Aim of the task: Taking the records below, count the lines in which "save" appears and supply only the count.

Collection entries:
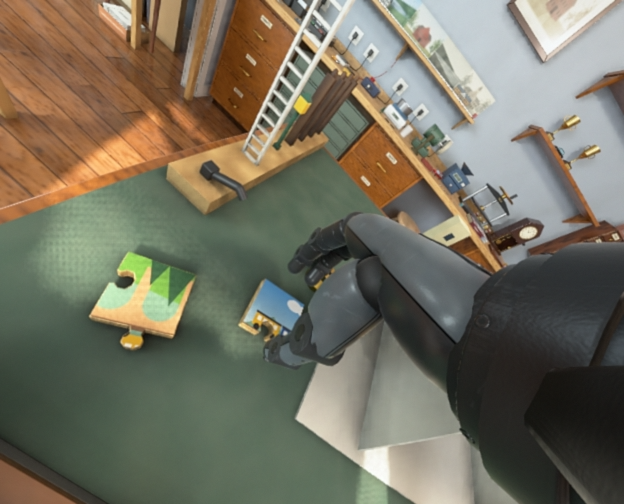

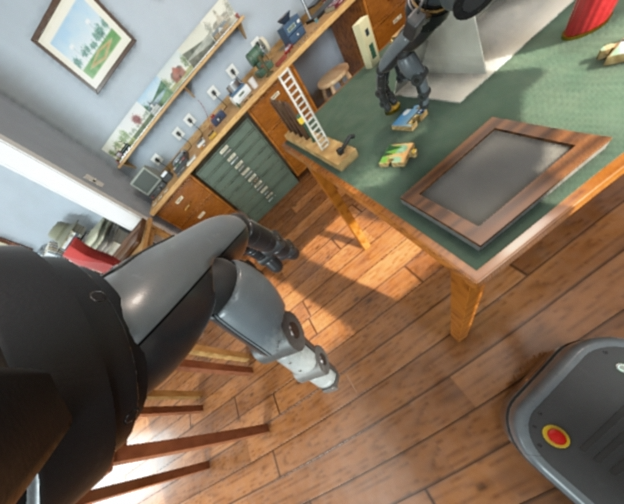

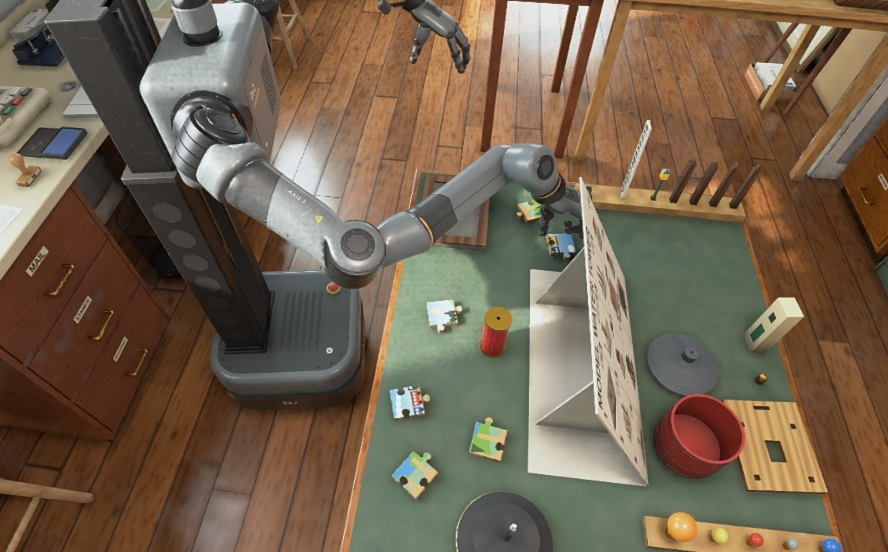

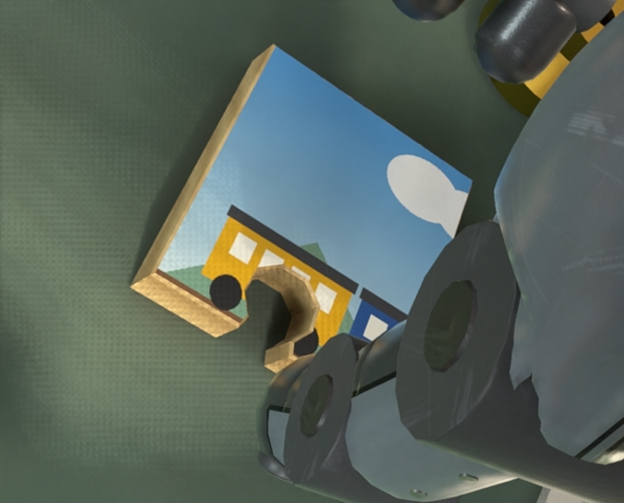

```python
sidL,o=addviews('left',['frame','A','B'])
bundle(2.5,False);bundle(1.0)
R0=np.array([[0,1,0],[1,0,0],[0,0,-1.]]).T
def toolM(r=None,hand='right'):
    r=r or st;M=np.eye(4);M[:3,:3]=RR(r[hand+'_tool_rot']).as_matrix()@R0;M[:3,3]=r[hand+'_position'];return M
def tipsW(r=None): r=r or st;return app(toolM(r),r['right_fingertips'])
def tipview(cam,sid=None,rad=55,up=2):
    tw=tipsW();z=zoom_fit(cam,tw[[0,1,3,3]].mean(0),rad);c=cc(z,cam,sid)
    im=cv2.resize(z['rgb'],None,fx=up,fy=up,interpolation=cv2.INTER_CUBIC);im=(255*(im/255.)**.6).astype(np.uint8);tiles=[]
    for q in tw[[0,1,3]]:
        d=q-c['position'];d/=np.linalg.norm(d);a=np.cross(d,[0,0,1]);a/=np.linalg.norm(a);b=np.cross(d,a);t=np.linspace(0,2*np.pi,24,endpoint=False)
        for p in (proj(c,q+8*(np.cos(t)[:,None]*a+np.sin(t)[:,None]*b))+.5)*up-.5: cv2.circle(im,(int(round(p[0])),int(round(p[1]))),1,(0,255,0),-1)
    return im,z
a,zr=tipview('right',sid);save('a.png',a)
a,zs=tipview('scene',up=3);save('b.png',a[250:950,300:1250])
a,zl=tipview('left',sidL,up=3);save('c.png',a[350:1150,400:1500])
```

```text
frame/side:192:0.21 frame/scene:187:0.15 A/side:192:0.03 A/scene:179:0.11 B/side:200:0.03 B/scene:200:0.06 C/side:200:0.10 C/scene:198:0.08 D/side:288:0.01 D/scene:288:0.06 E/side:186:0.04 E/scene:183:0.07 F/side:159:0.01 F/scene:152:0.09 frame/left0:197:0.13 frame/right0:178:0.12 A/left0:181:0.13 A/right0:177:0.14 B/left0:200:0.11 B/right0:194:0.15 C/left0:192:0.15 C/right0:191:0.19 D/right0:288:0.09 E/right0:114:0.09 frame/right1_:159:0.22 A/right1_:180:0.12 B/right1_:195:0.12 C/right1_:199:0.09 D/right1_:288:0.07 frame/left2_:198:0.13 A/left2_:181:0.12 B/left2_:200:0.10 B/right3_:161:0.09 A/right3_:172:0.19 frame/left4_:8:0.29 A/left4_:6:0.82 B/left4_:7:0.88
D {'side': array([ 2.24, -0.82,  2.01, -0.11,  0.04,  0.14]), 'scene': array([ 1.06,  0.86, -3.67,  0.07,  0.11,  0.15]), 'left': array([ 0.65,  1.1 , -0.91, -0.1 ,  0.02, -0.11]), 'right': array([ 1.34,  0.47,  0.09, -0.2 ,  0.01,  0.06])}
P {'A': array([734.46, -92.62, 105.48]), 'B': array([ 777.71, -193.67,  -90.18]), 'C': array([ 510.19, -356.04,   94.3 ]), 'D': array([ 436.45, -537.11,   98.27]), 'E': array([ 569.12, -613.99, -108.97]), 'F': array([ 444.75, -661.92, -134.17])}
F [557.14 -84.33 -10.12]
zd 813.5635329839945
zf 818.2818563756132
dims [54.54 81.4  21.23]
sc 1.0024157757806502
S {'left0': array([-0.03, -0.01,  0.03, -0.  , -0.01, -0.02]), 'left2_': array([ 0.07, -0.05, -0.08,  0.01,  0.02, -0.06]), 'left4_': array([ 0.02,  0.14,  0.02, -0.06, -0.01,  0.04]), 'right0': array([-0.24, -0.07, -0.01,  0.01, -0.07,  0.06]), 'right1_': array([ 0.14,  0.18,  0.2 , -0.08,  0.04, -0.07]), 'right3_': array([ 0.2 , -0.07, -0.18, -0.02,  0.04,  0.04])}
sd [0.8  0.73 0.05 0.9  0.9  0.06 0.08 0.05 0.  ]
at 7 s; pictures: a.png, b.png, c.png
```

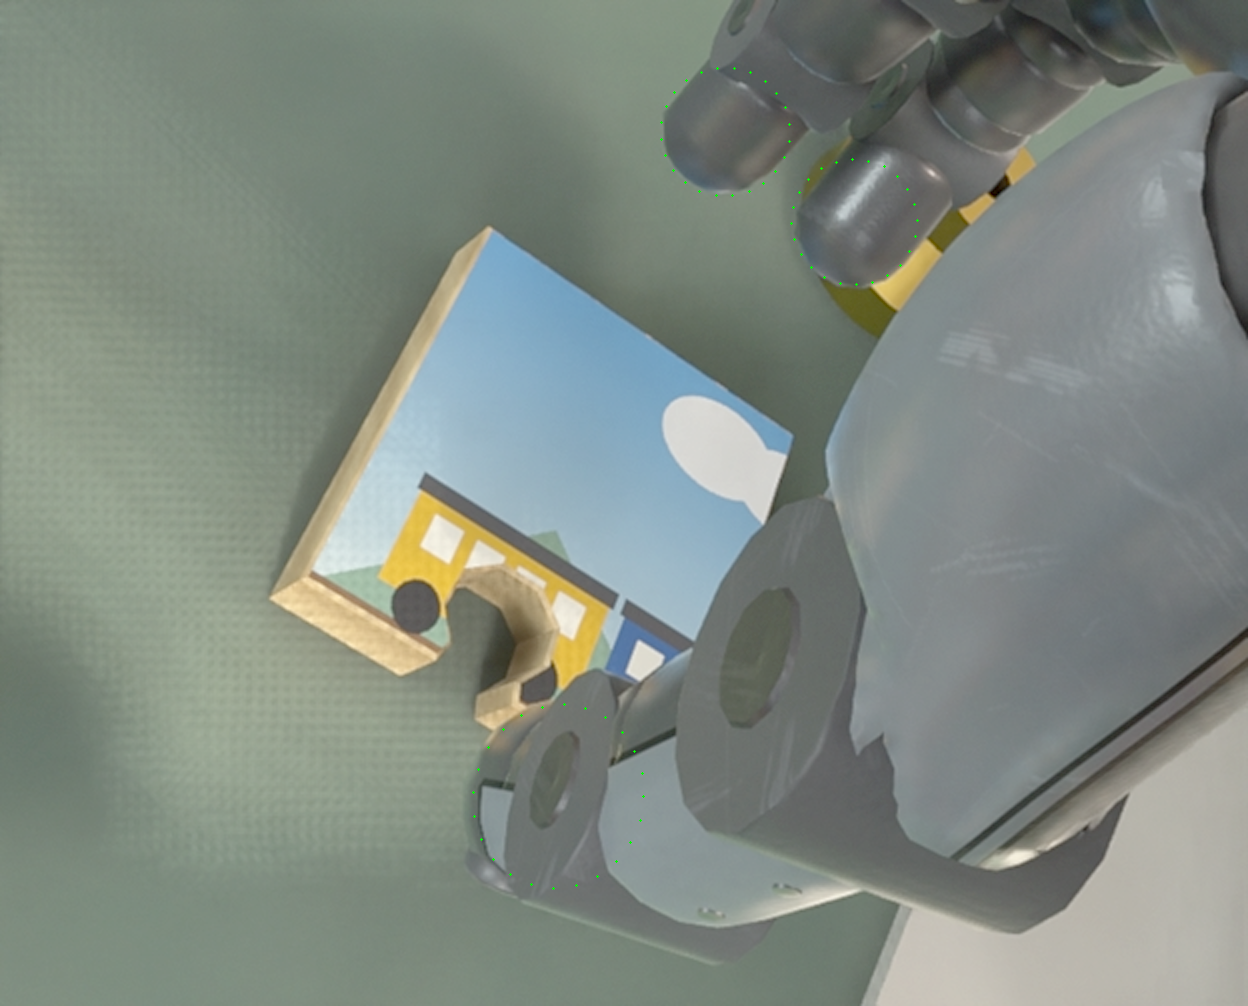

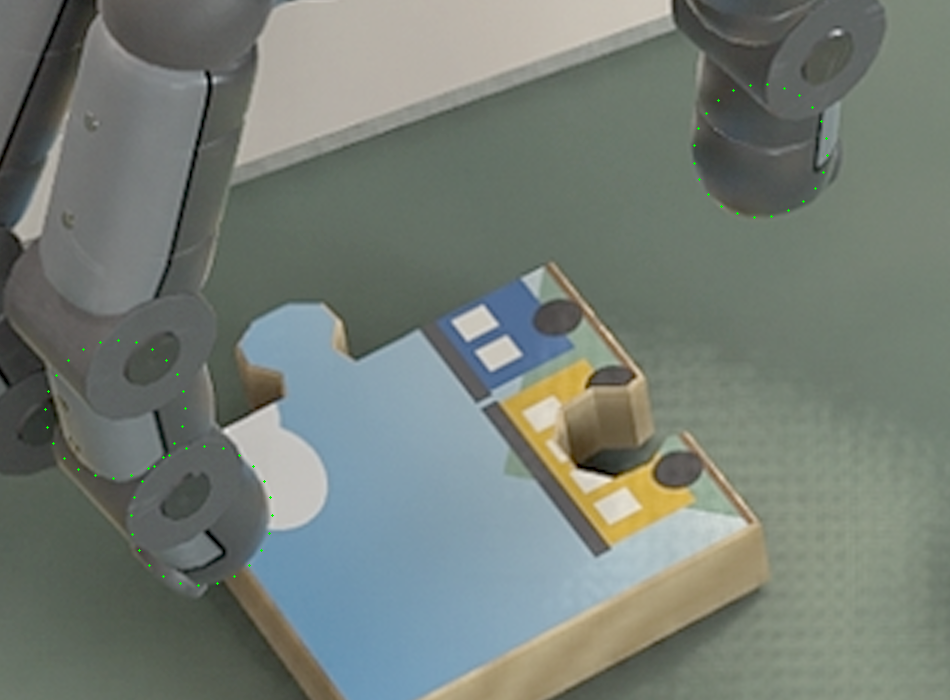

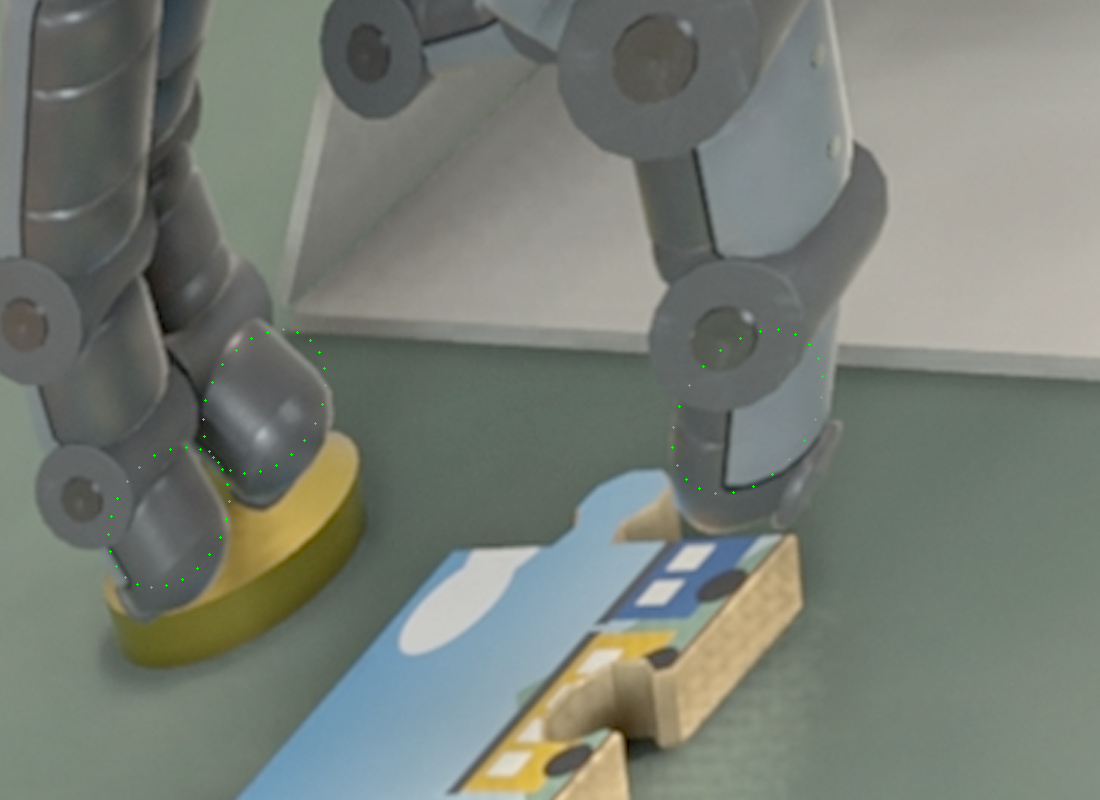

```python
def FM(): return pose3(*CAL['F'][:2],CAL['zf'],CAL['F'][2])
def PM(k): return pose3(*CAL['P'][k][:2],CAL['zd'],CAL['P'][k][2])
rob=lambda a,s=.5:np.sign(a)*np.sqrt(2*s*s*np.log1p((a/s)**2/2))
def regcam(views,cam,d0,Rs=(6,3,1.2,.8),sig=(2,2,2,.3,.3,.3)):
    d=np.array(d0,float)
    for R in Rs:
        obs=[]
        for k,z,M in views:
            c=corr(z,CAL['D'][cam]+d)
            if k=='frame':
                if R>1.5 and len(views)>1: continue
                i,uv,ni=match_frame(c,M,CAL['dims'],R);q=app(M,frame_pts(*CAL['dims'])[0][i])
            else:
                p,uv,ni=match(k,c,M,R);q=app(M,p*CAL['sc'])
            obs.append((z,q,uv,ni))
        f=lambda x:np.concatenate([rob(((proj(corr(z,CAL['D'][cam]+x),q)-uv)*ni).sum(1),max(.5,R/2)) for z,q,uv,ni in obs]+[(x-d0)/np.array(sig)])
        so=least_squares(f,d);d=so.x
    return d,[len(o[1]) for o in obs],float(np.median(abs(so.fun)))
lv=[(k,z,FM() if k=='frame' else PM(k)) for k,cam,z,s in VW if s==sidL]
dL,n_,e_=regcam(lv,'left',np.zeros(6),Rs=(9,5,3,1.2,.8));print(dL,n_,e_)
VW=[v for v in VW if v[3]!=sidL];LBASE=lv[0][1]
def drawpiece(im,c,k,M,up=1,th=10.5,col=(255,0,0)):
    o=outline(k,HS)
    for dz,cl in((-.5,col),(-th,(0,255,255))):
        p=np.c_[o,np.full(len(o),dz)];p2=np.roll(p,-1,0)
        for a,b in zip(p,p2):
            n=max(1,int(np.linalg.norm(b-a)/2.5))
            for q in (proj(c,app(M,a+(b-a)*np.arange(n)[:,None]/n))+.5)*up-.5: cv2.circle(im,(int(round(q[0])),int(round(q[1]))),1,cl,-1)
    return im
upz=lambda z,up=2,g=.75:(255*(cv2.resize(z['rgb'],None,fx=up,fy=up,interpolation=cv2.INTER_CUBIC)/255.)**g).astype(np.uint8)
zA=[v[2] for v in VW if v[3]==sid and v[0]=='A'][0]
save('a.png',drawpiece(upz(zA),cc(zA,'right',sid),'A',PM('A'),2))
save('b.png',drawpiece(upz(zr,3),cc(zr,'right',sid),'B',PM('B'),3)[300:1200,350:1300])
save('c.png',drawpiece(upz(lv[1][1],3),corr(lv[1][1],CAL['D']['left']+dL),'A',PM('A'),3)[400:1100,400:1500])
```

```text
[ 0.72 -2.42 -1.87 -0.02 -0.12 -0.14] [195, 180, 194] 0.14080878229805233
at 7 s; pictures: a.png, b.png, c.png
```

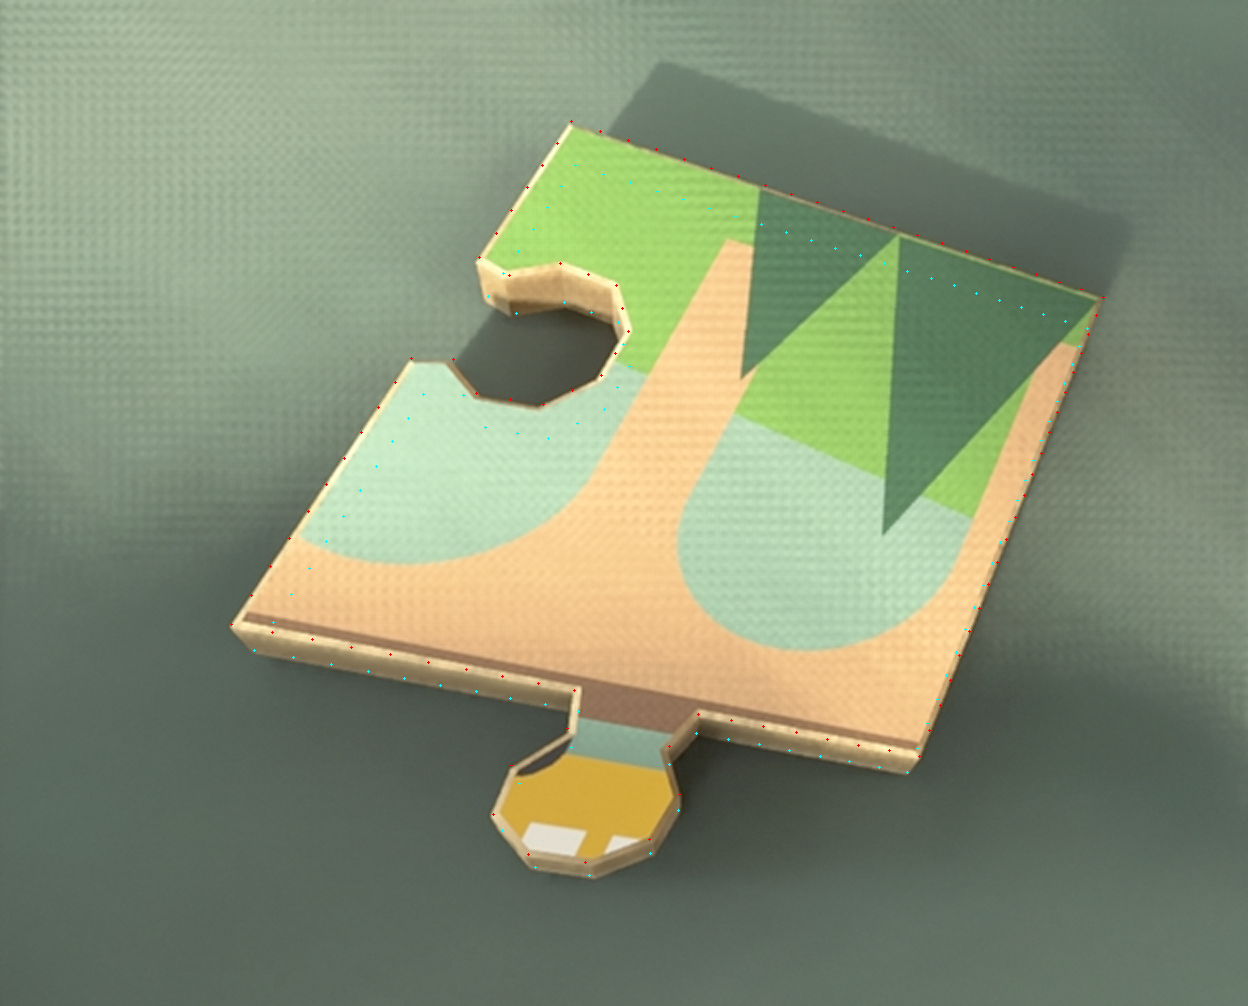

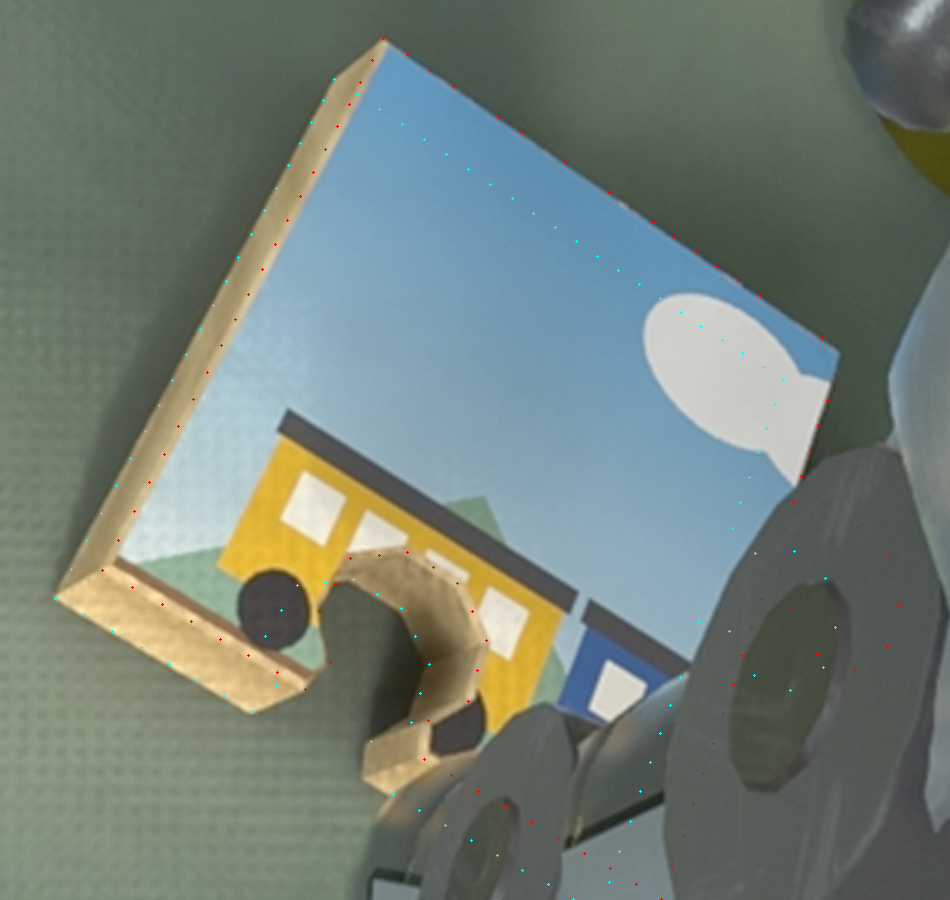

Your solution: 6